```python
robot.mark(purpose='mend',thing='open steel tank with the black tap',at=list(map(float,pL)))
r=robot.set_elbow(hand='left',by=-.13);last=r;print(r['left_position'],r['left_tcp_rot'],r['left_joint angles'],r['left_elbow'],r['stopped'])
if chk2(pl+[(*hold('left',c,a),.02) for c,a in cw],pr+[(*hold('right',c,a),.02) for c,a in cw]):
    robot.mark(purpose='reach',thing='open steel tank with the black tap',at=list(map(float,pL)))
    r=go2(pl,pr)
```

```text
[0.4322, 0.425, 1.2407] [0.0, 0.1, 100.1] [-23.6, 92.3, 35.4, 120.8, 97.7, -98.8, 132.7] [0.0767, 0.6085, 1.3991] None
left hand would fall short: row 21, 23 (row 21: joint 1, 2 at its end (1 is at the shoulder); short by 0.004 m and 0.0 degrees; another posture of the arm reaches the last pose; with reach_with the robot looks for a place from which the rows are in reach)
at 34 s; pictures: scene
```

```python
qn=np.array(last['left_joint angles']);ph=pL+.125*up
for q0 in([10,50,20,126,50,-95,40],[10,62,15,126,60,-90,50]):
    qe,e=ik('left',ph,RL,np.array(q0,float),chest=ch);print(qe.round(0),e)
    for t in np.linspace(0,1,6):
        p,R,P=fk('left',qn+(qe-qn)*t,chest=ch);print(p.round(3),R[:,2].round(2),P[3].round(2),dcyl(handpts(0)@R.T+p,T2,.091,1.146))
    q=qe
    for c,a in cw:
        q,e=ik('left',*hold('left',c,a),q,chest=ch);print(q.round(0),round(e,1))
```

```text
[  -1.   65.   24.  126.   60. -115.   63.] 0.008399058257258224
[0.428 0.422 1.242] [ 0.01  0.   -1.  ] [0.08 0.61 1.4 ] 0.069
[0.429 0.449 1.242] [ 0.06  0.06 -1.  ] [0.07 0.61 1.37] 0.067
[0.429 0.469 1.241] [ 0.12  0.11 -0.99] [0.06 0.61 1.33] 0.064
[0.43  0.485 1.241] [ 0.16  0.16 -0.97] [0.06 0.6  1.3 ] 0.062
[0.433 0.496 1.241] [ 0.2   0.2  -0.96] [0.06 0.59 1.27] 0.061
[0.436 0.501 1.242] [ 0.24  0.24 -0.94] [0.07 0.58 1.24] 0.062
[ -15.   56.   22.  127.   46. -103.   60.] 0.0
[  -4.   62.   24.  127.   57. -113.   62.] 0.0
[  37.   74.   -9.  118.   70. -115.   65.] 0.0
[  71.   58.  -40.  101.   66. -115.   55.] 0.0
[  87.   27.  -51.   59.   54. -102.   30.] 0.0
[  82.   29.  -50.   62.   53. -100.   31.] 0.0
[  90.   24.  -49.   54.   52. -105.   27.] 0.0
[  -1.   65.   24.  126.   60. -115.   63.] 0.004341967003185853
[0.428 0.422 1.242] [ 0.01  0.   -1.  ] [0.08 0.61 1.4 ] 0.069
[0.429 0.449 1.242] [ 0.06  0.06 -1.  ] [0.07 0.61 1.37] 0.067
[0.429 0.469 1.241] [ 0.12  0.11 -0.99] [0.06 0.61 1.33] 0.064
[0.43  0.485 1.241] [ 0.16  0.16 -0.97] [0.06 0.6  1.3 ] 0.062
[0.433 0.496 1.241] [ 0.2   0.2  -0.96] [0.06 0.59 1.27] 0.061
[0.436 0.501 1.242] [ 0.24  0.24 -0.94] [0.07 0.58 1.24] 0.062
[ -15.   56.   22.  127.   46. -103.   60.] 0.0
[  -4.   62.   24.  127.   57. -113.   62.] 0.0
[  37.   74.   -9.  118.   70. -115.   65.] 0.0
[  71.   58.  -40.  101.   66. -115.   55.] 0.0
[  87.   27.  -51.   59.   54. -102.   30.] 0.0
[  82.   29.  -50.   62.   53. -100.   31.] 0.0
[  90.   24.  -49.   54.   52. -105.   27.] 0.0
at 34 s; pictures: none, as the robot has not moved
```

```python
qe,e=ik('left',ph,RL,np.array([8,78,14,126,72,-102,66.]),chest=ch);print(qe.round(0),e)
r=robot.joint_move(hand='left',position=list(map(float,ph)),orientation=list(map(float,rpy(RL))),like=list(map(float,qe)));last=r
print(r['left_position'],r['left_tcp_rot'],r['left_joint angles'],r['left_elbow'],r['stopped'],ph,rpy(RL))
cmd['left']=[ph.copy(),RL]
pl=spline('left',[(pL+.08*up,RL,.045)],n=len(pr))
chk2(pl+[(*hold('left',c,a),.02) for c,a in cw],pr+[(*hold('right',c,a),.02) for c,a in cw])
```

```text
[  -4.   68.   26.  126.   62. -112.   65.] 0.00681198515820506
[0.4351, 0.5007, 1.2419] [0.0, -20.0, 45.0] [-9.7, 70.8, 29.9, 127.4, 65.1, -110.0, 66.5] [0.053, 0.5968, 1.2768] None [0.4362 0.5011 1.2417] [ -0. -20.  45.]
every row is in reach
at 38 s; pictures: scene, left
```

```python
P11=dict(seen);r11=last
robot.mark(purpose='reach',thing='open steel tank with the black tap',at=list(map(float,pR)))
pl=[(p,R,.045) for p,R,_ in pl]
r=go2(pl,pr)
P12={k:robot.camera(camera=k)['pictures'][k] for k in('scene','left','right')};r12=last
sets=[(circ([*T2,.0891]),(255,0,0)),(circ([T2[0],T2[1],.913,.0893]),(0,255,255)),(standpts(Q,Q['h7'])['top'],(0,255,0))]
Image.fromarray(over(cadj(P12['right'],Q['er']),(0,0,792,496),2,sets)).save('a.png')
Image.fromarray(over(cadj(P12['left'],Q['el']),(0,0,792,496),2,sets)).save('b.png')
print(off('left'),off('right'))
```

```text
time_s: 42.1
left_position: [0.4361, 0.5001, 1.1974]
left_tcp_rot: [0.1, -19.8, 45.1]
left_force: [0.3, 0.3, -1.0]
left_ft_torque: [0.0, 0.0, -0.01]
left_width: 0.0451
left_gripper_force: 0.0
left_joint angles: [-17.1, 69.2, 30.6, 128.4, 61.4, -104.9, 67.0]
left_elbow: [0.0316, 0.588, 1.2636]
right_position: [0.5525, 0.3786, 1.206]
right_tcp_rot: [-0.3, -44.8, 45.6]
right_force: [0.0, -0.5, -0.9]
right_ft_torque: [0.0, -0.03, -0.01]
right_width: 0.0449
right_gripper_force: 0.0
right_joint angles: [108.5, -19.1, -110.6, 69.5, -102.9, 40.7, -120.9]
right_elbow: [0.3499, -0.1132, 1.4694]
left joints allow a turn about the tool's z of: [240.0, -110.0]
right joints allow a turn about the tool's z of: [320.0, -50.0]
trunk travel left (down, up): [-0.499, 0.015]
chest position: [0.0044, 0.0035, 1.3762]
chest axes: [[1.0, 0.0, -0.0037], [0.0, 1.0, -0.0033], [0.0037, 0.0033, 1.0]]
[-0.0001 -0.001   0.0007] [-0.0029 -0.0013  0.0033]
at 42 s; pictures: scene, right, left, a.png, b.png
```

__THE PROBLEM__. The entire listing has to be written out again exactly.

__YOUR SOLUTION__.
```python
robot.mark(purpose='mend',thing='open steel tank with the black tap',at=list(map(float,pL)))
r=robot.set_elbow(hand='left',by=-.13);last=r;print(r['left_position'],r['left_tcp_rot'],r['left_joint angles'],r['left_elbow'],r['stopped'])
if chk2(pl+[(*hold('left',c,a),.02) for c,a in cw],pr+[(*hold('right',c,a),.02) for c,a in cw]):
    robot.mark(purpose='reach',thing='open steel tank with the black tap',at=list(map(float,pL)))
    r=go2(pl,pr)
```

```text
[0.4322, 0.425, 1.2407] [0.0, 0.1, 100.1] [-23.6, 92.3, 35.4, 120.8, 97.7, -98.8, 132.7] [0.0767, 0.6085, 1.3991] None
left hand would fall short: row 21, 23 (row 21: joint 1, 2 at its end (1 is at the shoulder); short by 0.004 m and 0.0 degrees; another posture of the arm reaches the last pose; with reach_with the robot looks for a place from which the rows are in reach)
at 34 s; pictures: scene
```

```python
qn=np.array(last['left_joint angles']);ph=pL+.125*up
for q0 in([10,50,20,126,50,-95,40],[10,62,15,126,60,-90,50]):
    qe,e=ik('left',ph,RL,np.array(q0,float),chest=ch);print(qe.round(0),e)
    for t in np.linspace(0,1,6):
        p,R,P=fk('left',qn+(qe-qn)*t,chest=ch);print(p.round(3),R[:,2].round(2),P[3].round(2),dcyl(handpts(0)@R.T+p,T2,.091,1.146))
    q=qe
    for c,a in cw:
        q,e=ik('left',*hold('left',c,a),q,chest=ch);print(q.round(0),round(e,1))
```

```text
[  -1.   65.   24.  126.   60. -115.   63.] 0.008399058257258224
[0.428 0.422 1.242] [ 0.01  0.   -1.  ] [0.08 0.61 1.4 ] 0.069
[0.429 0.449 1.242] [ 0.06  0.06 -1.  ] [0.07 0.61 1.37] 0.067
[0.429 0.469 1.241] [ 0.12  0.11 -0.99] [0.06 0.61 1.33] 0.064
[0.43  0.485 1.241] [ 0.16  0.16 -0.97] [0.06 0.6  1.3 ] 0.062
[0.433 0.496 1.241] [ 0.2   0.2  -0.96] [0.06 0.59 1.27] 0.061
[0.436 0.501 1.242] [ 0.24  0.24 -0.94] [0.07 0.58 1.24] 0.062
[ -15.   56.   22.  127.   46. -103.   60.] 0.0
[  -4.   62.   24.  127.   57. -113.   62.] 0.0
[  37.   74.   -9.  118.   70. -115.   65.] 0.0
[  71.   58.  -40.  101.   66. -115.   55.] 0.0
[  87.   27.  -51.   59.   54. -102.   30.] 0.0
[  82.   29.  -50.   62.   53. -100.   31.] 0.0
[  90.   24.  -49.   54.   52. -105.   27.] 0.0
[  -1.   65.   24.  126.   60. -115.   63.] 0.004341967003185853
[0.428 0.422 1.242] [ 0.01  0.   -1.  ] [0.08 0.61 1.4 ] 0.069
[0.429 0.449 1.242] [ 0.06  0.06 -1.  ] [0.07 0.61 1.37] 0.067
[0.429 0.469 1.241] [ 0.12  0.11 -0.99] [0.06 0.61 1.33] 0.064
[0.43  0.485 1.241] [ 0.16  0.16 -0.97] [0.06 0.6  1.3 ] 0.062
[0.433 0.496 1.241] [ 0.2   0.2  -0.96] [0.06 0.59 1.27] 0.061
[0.436 0.501 1.242] [ 0.24  0.24 -0.94] [0.07 0.58 1.24] 0.062
[ -15.   56.   22.  127.   46. -103.   60.] 0.0
[  -4.   62.   24.  127.   57. -113.   62.] 0.0
[  37.   74.   -9.  118.   70. -115.   65.] 0.0
[  71.   58.  -40.  101.   66. -115.   55.] 0.0
[  87.   27.  -51.   59.   54. -102.   30.] 0.0
[  82.   29.  -50.   62.   53. -100.   31.] 0.0
[  90.   24.  -49.   54.   52. -105.   27.] 0.0
at 34 s; pictures: none, as the robot has not moved
```

```python
qe,e=ik('left',ph,RL,np.array([8,78,14,126,72,-102,66.]),chest=ch);print(qe.round(0),e)
r=robot.joint_move(hand='left',position=list(map(float,ph)),orientation=list(map(float,rpy(RL))),like=list(map(float,qe)));last=r
print(r['left_position'],r['left_tcp_rot'],r['left_joint angles'],r['left_elbow'],r['stopped'],ph,rpy(RL))
cmd['left']=[ph.copy(),RL]
pl=spline('left',[(pL+.08*up,RL,.045)],n=len(pr))
chk2(pl+[(*hold('left',c,a),.02) for c,a in cw],pr+[(*hold('right',c,a),.02) for c,a in cw])
```

```text
[  -4.   68.   26.  126.   62. -112.   65.] 0.00681198515820506
[0.4351, 0.5007, 1.2419] [0.0, -20.0, 45.0] [-9.7, 70.8, 29.9, 127.4, 65.1, -110.0, 66.5] [0.053, 0.5968, 1.2768] None [0.4362 0.5011 1.2417] [ -0. -20.  45.]
every row is in reach
at 38 s; pictures: scene, left
```

```python
P11=dict(seen);r11=last
robot.mark(purpose='reach',thing='open steel tank with the black tap',at=list(map(float,pR)))
pl=[(p,R,.045) for p,R,_ in pl]
r=go2(pl,pr)
P12={k:robot.camera(camera=k)['pictures'][k] for k in('scene','left','right')};r12=last
sets=[(circ([*T2,.0891]),(255,0,0)),(circ([T2[0],T2[1],.913,.0893]),(0,255,255)),(standpts(Q,Q['h7'])['top'],(0,255,0))]
Image.fromarray(over(cadj(P12['right'],Q['er']),(0,0,792,496),2,sets)).save('a.png')
Image.fromarray(over(cadj(P12['left'],Q['el']),(0,0,792,496),2,sets)).save('b.png')
print(off('left'),off('right'))
```

```text
time_s: 42.1
left_position: [0.4361, 0.5001, 1.1974]
left_tcp_rot: [0.1, -19.8, 45.1]
left_force: [0.3, 0.3, -1.0]
left_ft_torque: [0.0, 0.0, -0.01]
left_width: 0.0451
left_gripper_force: 0.0
left_joint angles: [-17.1, 69.2, 30.6, 128.4, 61.4, -104.9, 67.0]
left_elbow: [0.0316, 0.588, 1.2636]
right_position: [0.5525, 0.3786, 1.206]
right_tcp_rot: [-0.3, -44.8, 45.6]
right_force: [0.0, -0.5, -0.9]
right_ft_torque: [0.0, -0.03, -0.01]
right_width: 0.0449
right_gripper_force: 0.0
right_joint angles: [108.5, -19.1, -110.6, 69.5, -102.9, 40.7, -120.9]
right_elbow: [0.3499, -0.1132, 1.4694]
left joints allow a turn about the tool's z of: [240.0, -110.0]
right joints allow a turn about the tool's z of: [320.0, -50.0]
trunk travel left (down, up): [-0.499, 0.015]
chest position: [0.0044, 0.0035, 1.3762]
chest axes: [[1.0, 0.0, -0.0037], [0.0, 1.0, -0.0033], [0.0037, 0.0033, 1.0]]
[-0.0001 -0.001   0.0007] [-0.0029 -0.0013  0.0033]
at 42 s; pictures: scene, right, left, a.png, b.png
```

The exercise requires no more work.